The French shoe designer Christian Louboutin recently made his first trip to Washington, where he signed the distinctive red soles of his famously artful slingbacks and sandals. Louboutin’s heels are favourites among fashion’s usual suspects: starlets, editors, stylists. But they are also worn by professional women—from social secretaries to lawyers—who believe the right shoes can elevate an ensemble and who do not get nosebleeds when they are boosted to rarefied heights.
Louboutin has been creating his signature shoes with their stupendously high heels since 1992 and regularly makes public appearances during which he has even been asked to sign a customer’s derriere.
Louboutin is not a man who bites his tongue, nor is he one to edit his own creativity. A 40-something gentleman with hooded eyes, a buzz-cut pate and a devilish demeanour, he says his friends in Europe don’t quite understand the concept of a fashion “P.A.”—
or public appearance.
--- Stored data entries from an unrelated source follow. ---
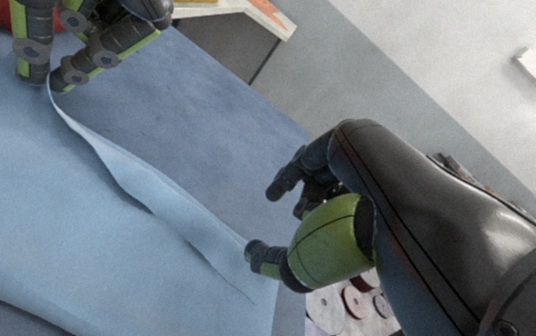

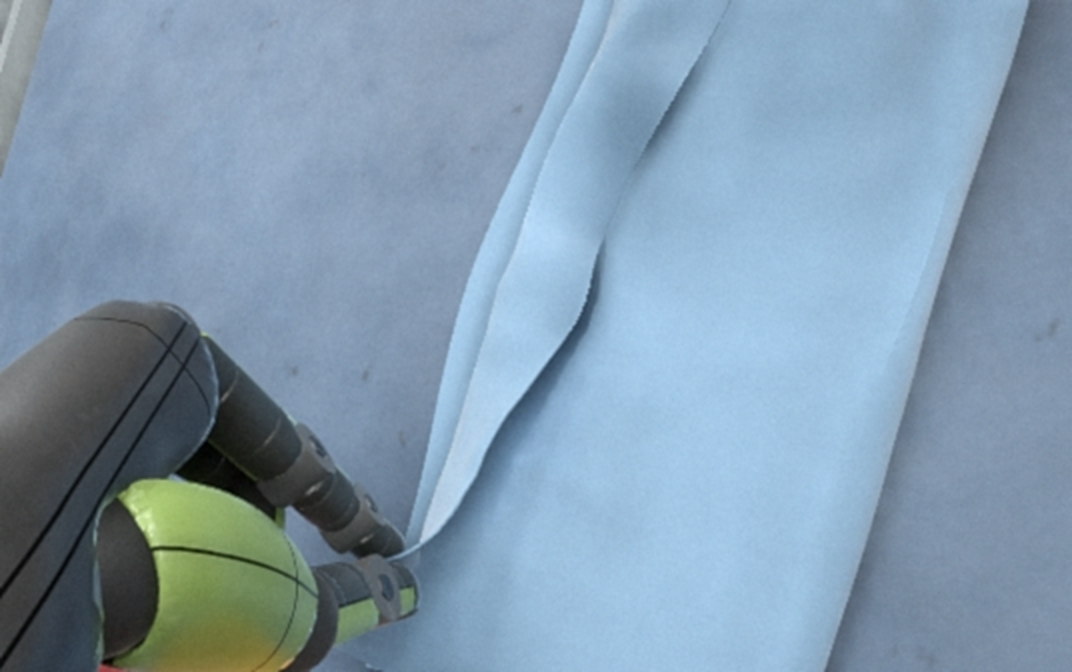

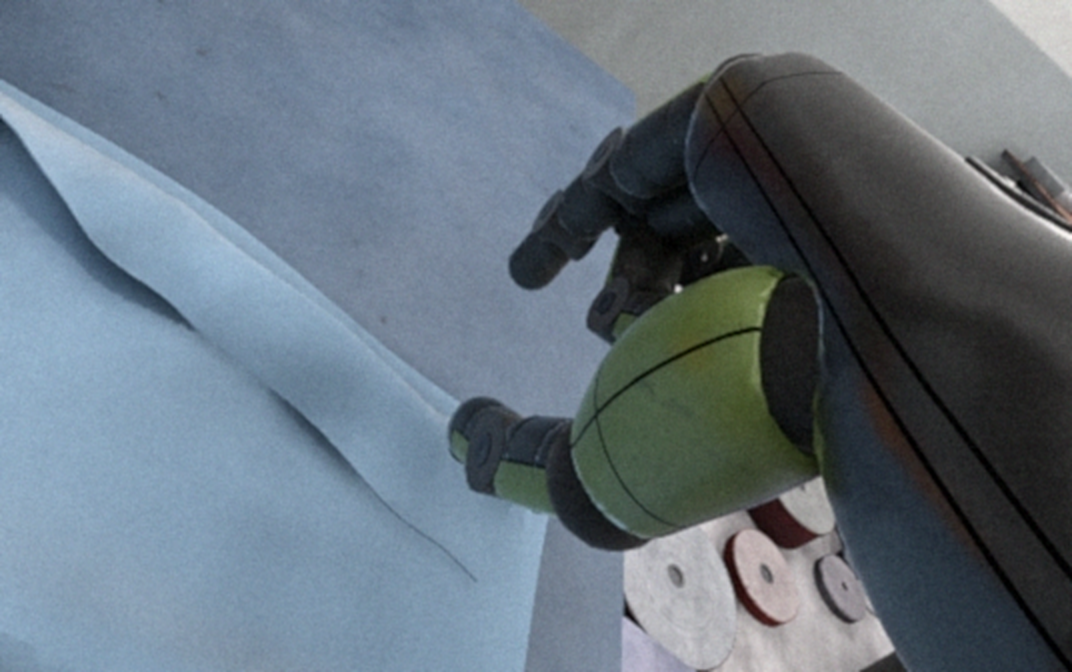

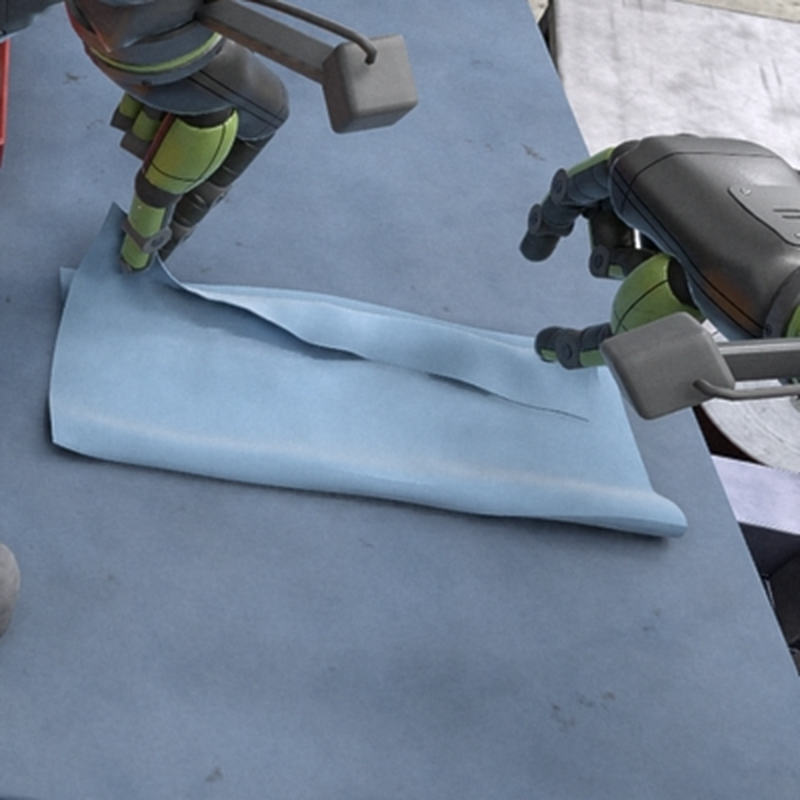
Europeans tend to
look at him with baffled curiosity and ask, “What do you mean people are in line waiting for you to sign a shoe?”
That kind of fashion fan mania is a particularly American phenomenon, and Louboutin suspects that he benefits from the glamour associated with French design and its long history. It also helps that his is one of the rare, well-known French brands in which the name on the label actually belongs to the fellow working at the design table. “It’s my name; it’s me. At Balmain, it’s not Balmain,” he says. “The French have been spoiled on the fashion side for over 100 years.”
... contd.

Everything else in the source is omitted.